Une préoccupation que partage le chroniqueur sportif Réjean Tremblay, un des pionniers des séries à caractère professionnel au Québec avec Lance et compte, diffusée pour la première fois en 1986. «À mes yeux, il est essentiel qu’en regardant une de mes séries – Urgence, par exemple –, le cardiologue et le concierge d’un hôpital puissent dire que j’ai bien compris leur travail.»
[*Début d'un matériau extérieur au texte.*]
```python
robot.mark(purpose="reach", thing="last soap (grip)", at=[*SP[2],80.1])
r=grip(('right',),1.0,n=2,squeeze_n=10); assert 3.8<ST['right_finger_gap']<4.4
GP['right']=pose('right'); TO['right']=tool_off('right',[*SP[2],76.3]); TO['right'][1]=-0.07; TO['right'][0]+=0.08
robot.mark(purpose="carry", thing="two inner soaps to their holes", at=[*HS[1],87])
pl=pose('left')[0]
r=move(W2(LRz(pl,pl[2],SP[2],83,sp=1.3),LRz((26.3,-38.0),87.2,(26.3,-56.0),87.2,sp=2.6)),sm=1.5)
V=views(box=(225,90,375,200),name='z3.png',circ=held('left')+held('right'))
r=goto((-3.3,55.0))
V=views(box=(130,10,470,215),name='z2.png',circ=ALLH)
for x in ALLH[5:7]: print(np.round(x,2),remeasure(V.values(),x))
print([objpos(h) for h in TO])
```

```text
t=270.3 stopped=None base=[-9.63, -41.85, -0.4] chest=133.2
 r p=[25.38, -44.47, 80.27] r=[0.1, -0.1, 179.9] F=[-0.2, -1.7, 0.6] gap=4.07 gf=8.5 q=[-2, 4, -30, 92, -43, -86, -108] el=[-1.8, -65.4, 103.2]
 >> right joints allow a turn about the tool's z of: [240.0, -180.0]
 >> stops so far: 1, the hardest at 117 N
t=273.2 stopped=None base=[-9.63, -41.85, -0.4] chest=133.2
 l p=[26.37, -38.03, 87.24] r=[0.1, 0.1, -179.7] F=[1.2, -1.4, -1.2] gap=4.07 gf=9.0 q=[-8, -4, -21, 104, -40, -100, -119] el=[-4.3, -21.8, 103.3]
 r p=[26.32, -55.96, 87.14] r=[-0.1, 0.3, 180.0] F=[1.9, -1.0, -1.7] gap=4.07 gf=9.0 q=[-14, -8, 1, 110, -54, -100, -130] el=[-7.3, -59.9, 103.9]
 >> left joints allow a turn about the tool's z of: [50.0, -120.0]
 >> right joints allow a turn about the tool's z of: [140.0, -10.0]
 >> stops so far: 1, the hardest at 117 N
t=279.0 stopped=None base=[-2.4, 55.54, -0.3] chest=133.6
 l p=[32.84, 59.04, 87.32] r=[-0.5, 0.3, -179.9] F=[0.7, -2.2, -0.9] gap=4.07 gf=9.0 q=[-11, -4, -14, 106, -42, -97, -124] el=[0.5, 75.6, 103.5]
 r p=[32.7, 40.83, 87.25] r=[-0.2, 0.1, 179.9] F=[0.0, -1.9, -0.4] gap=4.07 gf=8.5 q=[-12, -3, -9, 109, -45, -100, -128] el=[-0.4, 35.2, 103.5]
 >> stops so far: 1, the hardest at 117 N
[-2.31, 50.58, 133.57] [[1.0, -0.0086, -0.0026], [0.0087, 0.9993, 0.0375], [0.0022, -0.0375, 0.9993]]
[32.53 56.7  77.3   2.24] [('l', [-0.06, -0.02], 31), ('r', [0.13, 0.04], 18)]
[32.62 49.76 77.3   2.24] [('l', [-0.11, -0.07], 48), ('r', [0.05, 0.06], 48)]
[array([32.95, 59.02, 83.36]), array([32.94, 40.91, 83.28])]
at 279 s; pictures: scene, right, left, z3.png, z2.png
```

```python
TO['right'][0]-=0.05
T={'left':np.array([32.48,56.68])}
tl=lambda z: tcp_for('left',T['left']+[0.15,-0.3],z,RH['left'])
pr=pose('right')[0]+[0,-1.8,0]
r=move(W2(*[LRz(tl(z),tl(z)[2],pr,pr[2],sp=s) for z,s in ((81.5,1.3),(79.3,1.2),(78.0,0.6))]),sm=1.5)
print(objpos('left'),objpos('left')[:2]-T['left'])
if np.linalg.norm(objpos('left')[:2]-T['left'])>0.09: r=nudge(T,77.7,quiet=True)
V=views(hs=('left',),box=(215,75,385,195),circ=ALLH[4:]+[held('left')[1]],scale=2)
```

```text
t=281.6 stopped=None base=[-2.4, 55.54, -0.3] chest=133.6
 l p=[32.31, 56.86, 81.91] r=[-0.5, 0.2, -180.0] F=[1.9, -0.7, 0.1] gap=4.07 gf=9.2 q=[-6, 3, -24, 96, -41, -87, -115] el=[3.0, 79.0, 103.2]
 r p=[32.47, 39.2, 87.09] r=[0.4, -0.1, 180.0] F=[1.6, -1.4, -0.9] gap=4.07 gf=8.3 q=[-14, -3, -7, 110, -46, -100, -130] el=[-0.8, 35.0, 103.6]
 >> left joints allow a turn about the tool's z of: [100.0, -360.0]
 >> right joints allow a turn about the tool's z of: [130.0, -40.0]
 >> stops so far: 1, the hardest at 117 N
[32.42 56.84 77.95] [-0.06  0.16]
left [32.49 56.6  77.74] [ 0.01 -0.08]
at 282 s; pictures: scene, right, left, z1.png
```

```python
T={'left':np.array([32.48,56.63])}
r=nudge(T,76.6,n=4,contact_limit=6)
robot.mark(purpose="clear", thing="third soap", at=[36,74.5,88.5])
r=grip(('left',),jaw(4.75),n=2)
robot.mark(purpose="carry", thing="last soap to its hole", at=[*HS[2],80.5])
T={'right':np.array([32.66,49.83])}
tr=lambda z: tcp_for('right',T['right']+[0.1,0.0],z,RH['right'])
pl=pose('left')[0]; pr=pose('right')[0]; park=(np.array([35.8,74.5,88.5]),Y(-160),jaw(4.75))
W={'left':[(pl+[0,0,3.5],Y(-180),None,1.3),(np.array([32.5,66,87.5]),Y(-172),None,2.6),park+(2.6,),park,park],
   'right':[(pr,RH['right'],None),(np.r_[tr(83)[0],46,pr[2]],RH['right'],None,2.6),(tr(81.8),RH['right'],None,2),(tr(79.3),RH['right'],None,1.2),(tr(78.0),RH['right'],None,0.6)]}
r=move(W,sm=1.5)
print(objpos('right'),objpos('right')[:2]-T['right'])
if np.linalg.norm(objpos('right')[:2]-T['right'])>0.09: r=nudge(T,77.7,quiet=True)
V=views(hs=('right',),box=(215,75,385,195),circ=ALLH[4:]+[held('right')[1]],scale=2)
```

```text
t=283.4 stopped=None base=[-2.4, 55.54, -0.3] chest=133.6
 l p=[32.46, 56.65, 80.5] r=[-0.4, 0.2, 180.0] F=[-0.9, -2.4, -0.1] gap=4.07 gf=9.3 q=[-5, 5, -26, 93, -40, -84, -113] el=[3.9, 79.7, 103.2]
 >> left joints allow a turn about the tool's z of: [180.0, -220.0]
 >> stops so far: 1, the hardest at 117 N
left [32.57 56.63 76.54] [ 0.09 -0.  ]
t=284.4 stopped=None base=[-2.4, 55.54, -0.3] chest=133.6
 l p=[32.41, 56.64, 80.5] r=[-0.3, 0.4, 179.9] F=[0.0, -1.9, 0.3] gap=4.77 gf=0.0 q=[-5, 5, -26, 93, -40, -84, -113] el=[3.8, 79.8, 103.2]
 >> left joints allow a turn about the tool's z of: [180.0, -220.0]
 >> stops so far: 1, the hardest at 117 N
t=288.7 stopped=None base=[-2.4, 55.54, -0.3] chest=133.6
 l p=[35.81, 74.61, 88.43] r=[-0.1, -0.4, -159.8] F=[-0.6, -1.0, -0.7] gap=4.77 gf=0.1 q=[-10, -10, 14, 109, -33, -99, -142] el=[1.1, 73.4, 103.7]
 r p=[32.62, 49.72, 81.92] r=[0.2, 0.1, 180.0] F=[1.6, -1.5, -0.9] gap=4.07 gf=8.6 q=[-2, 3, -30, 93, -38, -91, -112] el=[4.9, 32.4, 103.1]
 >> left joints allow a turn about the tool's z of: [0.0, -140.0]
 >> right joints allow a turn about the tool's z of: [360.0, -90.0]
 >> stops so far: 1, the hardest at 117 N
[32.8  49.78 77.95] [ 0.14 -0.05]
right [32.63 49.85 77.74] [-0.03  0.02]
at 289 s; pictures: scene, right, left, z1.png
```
L’auteur, qui a aussi campé ses intrigues dans les milieux de la presse écrite (Scoop), de la télévision (Réseaux) et des casinos (Casino), ne lésine pas sur la recherche avant d’accoucher d’un scénario. «Pour Casino, j’ai visité de fond en comble un nombre incalculable de casinos, rencontré des croupiers, lunché deux fois par mois pendant deux ans avec une amie vietnamienne pour comprendre sa culture [les Vietnamiens sont très impliqués dans le milieu du jeu]. Quand je planchais sur Urgence, j’ai assisté à des opérations à cœur ouvert; j’ai même interviewé le ministre de la Santé de l’époque, Jean Rochon, afin de saisir le virage ambulatoire.»

Méli-mélo

À cette fastidieuse collecte de cas vécus et de notions techniques succède l’écriture, où l’auteur s’amuse à transformer la réalité en fable. «L’important n’est pas que ce soit vrai, mais vraisemblable», note Réjean Tremblay.

Mais par une coïncidence étrange, il arrive que des éléments tout droit sortis de l’imagination des scénaristes se produisent après coup dans la vraie vie.

Michèle Bazin a un sac rempli d’anecdotes à ce sujet. Cette professionnelle des communications a notamment scénarisé la série Monsieur le ministre avec Solange Chaput-Rolland (1982-1986). «Les auteurs ont peut-être une sensibilité exacerbée qui leur permet de capter l’air du temps. Dans Monsieur le ministre, Solange et moi avions introduit un ministère de la Famille et une loi contre le tabagisme dans les espaces publics avant même qu’ils soient créés!»

Un jour, elle a voulu intégrer à la série un personnage de ministre qui commettait un vol. Les réalisatrices ont refusé : elles trouvaient son histoire tirée par les cheveux. Quelques mois plus tard, Claude Charron, alors ministre sous le gouvernement de René Lévesque, volait un veston chez Eaton…

«Les auteurs ont moins d’imagination que la réalité, remarque Michèle Bazin. Par exemple, je n’aurais jamais osé mettre en scène une liaison entre deux députés appartenant à des partis politiques différents. Pour moi, c’était inconcevable. C’est pourtant ce qui est arrivé à la ministre libérale Nathalie Normandeau et au député adéquiste François Bonnardel.» Qui se sont séparés depuis…

Des tumultes amoureux dignes d’une télésérie, quoi!